Friday, October 2, 2015

Council reveals supply management issues


The annual report from the Farm Products Council of Canada reveals that all of the poultry agencies face challenges.

The council has been pressuring the egg agency for at least several years to reduce its levy used to divert eggs from the high-priced “table” market to the lower-priced processing market.

The council notes that the levy comes out of the pocket of consumers of table-market eggs, which is what they pick up at supermarkets.

It has made several suggestions to address its concerns, such as having some of the levy money coming out of farmer’s pockets instead of being added to the price of table-market eggs or charging a fee for increases in the number of hens quota holders are allowed to have.
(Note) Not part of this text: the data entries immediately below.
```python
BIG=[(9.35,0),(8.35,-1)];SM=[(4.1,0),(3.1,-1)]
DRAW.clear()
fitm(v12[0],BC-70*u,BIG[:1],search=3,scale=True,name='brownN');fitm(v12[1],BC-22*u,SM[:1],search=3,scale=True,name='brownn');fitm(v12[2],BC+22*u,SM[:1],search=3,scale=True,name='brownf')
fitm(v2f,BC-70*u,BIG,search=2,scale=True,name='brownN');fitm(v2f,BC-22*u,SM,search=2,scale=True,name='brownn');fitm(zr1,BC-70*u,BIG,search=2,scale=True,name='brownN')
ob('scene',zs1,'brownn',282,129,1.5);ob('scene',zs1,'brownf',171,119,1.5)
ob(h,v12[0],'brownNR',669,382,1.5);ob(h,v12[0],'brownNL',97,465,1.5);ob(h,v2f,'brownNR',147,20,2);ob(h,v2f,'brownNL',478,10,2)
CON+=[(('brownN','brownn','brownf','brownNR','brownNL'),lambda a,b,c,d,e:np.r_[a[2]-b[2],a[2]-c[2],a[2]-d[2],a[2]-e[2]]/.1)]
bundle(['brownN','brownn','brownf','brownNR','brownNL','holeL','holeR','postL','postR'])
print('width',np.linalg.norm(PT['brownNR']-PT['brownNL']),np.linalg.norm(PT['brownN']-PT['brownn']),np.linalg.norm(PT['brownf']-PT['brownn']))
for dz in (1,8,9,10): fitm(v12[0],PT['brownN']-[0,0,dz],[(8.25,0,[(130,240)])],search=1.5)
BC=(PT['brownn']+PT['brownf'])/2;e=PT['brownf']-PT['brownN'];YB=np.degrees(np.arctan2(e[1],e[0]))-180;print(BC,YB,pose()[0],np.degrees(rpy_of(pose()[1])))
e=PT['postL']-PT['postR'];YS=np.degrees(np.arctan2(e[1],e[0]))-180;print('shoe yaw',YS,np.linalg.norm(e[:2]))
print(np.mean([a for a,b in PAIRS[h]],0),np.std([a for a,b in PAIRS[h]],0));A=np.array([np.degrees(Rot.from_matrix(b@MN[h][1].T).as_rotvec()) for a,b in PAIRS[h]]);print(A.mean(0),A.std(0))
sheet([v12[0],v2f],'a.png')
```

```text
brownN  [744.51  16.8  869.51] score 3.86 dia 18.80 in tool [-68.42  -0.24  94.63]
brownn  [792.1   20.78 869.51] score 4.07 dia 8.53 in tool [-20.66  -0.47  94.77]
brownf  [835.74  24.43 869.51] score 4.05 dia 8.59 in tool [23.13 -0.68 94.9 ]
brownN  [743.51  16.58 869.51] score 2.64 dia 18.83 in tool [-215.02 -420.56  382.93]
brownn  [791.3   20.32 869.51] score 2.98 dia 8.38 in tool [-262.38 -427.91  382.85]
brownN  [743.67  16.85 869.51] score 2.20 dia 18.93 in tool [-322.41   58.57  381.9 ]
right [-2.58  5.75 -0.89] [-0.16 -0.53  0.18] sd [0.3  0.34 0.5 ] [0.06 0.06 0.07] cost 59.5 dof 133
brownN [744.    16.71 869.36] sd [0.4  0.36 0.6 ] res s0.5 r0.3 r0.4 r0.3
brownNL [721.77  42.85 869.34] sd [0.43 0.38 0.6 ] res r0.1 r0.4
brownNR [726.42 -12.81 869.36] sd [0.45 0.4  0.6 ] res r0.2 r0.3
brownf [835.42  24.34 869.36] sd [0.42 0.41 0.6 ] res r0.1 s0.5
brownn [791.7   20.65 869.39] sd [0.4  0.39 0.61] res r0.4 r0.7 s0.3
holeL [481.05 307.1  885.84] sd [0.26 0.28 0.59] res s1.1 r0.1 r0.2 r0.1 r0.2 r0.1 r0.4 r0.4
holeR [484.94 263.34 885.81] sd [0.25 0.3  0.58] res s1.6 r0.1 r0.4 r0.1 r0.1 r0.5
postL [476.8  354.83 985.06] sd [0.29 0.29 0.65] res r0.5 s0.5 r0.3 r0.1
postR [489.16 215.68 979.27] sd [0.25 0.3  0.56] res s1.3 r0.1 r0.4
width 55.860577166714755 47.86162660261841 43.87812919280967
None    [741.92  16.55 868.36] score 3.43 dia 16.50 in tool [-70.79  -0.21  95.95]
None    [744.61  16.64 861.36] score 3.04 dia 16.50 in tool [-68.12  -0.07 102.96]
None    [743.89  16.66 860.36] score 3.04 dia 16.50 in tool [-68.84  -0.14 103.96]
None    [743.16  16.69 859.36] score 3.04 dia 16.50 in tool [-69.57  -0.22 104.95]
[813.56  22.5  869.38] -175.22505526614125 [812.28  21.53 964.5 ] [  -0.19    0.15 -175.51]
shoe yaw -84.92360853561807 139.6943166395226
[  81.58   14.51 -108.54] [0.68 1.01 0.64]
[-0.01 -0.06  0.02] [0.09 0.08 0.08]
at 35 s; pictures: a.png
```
The council’s annual report also reveals that it has had reservations about the degree to which the national egg marketing agency has wanted to increase production.

One of its concerns is that some provinces can use the extra eggs, but in other provinces it will result in greater surpluses to be diverted to processors.

The issue remains unresolved, but the pressure has eased this year because prices for processing eggs in the United States have soared in the wake of avian influenza wiping out multi-million-bird flocks devoted to producing for processors.

That means there is a less of a price gap in Canada between table-market and processing-market eggs.

At the chicken board, the council’s report lauds the agreement reached this year that will give Ontario a greater share of production increases than some other provinces.

Ontario is devoting much of the increase to address demand for specialty and niche-market chicken.

But processors in British Columbia, Alberta and Saskatchewan have challenged the new deal, complaining that it favours Ontario processors at their expense.

They have filed appeals with their provincial supervisory boards.

The council also notes that this new deal can’t take full and official long-term effect unless and until all signatories to the federal-provincial supply-management system agree.

A single negative vote by any province, any provincial marketing board or at the national chicken agency would scuttle the deal.

At the turkey board, the council continues to express concern about transparency in annual reporting, about updating the federal-provincial agreement, about the cost-of-production formula used for pricing turkeys farmers sell to processors and favours more research to determine how consumer demand can be increased.

At the Canadian Hatching Egg Producers agency, the council is watching four failed attempts last year to resolve complaints Ontario has filed over a dramatic increase in imports from Quebec.

When the national agency began, there were two million chicks moving from Quebec to Ontario farmers. Now it’s 10 million a year.


Direct meetings between the two provinces have failed to reach an agreement and the council notes that some provinces that are members of the agency are suggesting that they try mediation.